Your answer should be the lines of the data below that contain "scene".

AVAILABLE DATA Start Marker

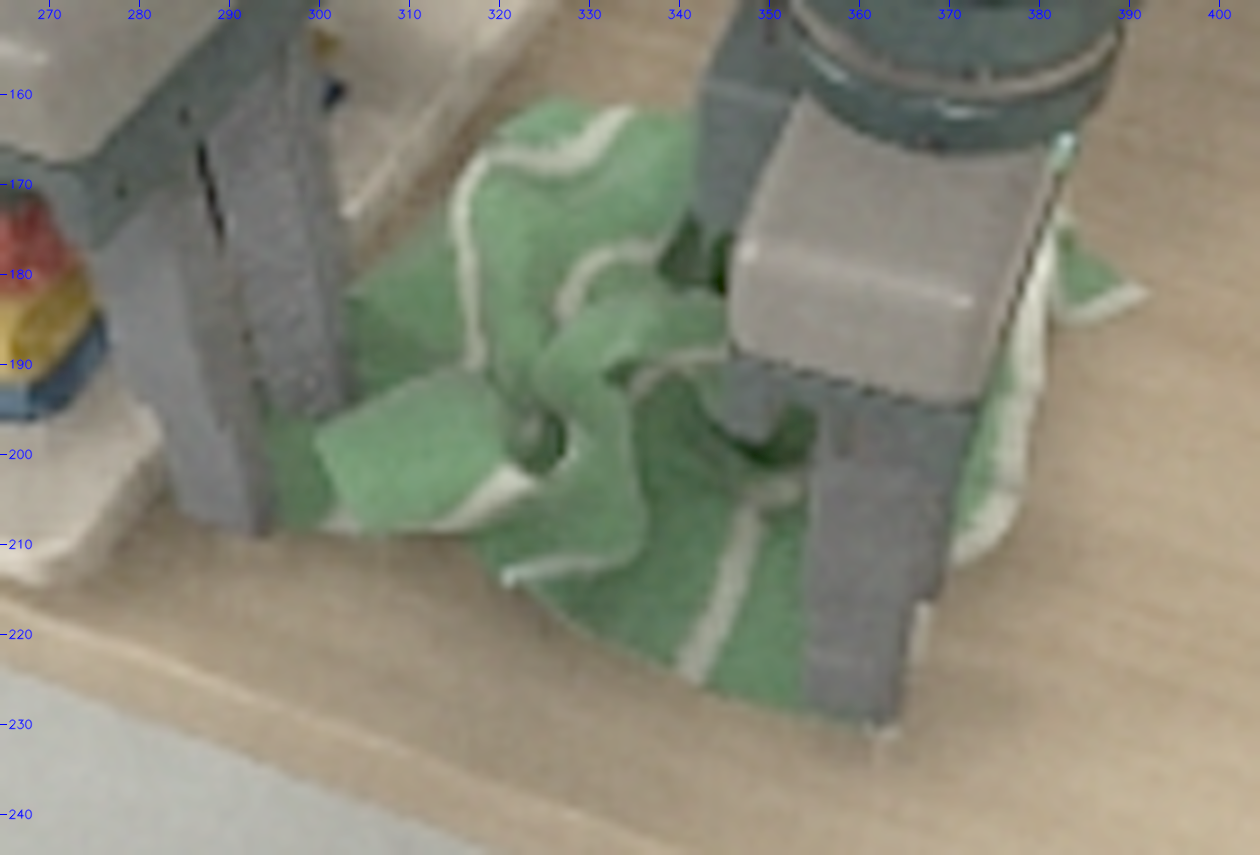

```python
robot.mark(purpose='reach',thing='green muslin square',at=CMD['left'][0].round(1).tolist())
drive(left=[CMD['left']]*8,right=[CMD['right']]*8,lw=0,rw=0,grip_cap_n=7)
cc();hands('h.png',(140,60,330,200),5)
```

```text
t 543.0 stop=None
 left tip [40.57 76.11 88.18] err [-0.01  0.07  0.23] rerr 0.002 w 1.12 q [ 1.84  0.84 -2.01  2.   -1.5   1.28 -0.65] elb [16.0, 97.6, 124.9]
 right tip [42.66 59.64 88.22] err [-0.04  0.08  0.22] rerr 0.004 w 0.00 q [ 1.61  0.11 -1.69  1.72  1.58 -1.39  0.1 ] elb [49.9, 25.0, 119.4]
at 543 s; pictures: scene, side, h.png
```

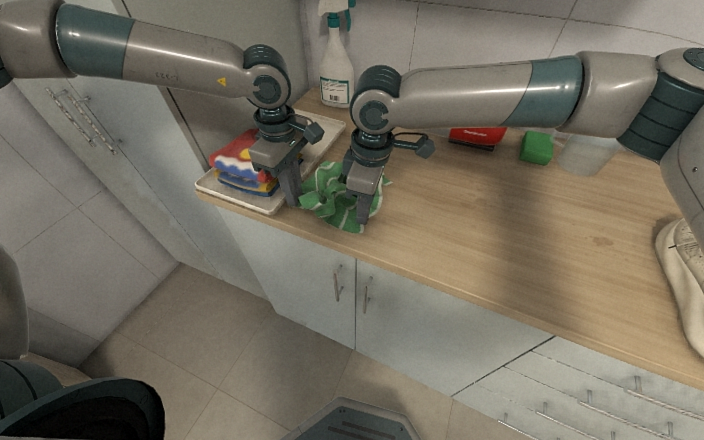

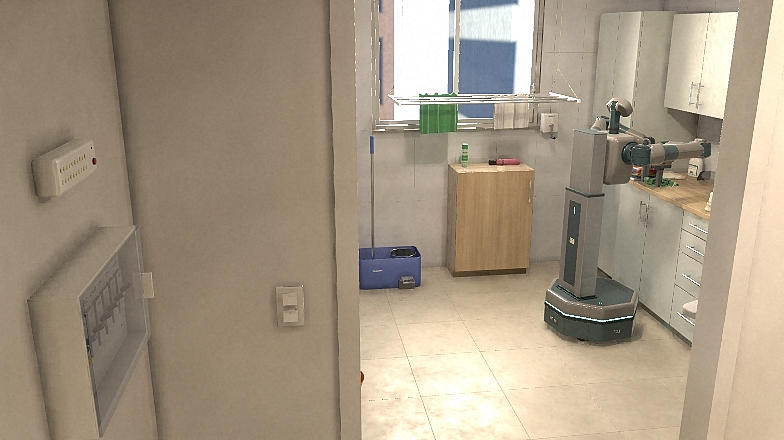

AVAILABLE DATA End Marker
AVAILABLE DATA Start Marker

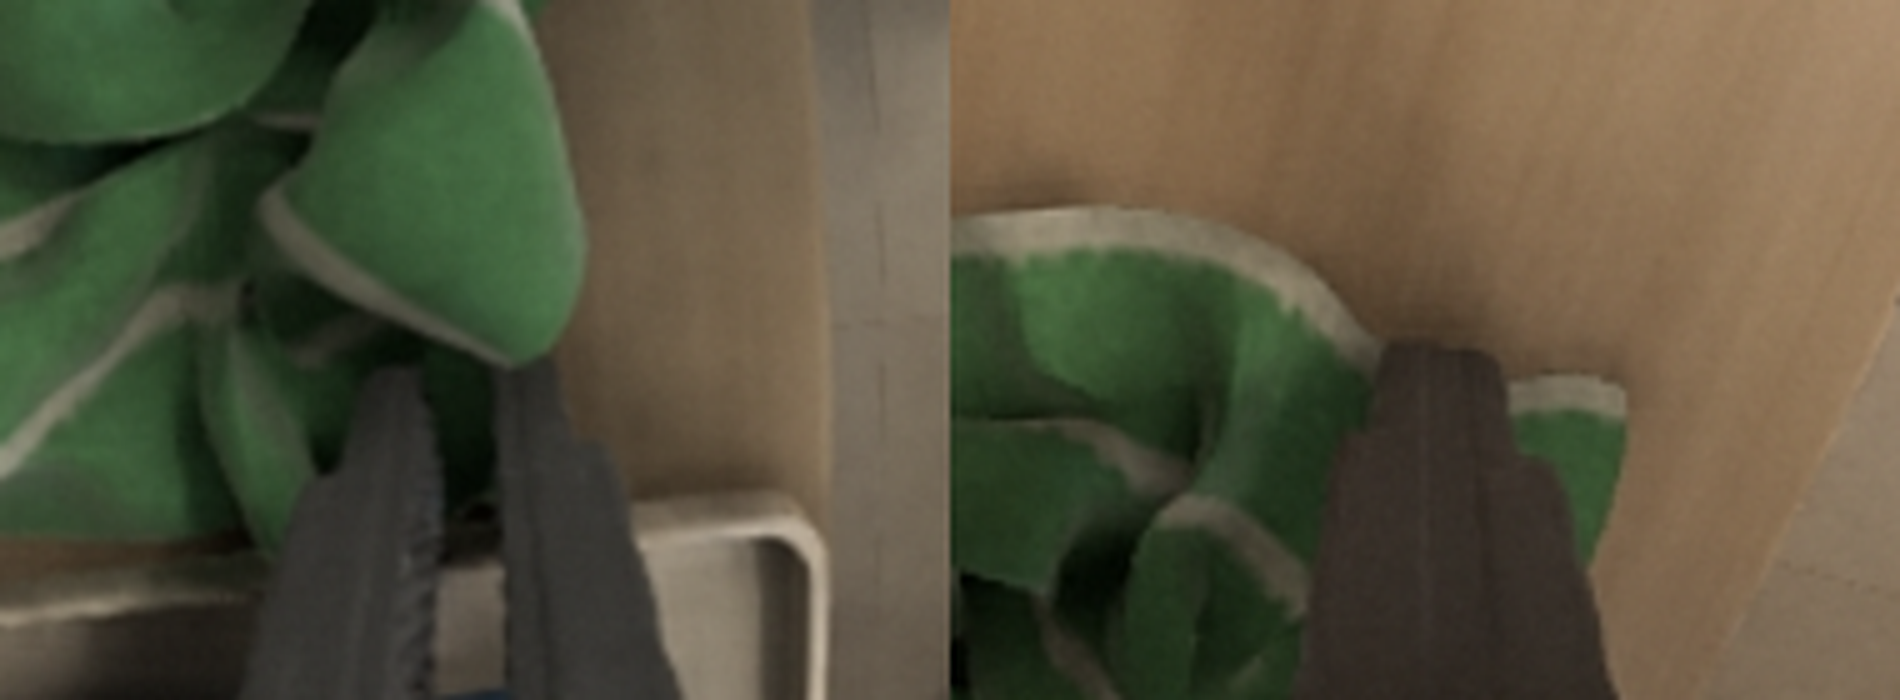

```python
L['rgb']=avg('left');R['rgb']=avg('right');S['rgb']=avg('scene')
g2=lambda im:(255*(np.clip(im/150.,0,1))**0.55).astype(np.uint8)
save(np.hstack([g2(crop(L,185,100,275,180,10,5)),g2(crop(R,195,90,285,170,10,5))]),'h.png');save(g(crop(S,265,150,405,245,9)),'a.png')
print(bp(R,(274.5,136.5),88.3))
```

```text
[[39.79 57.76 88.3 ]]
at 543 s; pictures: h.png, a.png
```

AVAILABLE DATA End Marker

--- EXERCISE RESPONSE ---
at 543 s; pictures: scene, side, h.png
L['rgb']=avg('left');R['rgb']=avg('right');S['rgb']=avg('scene')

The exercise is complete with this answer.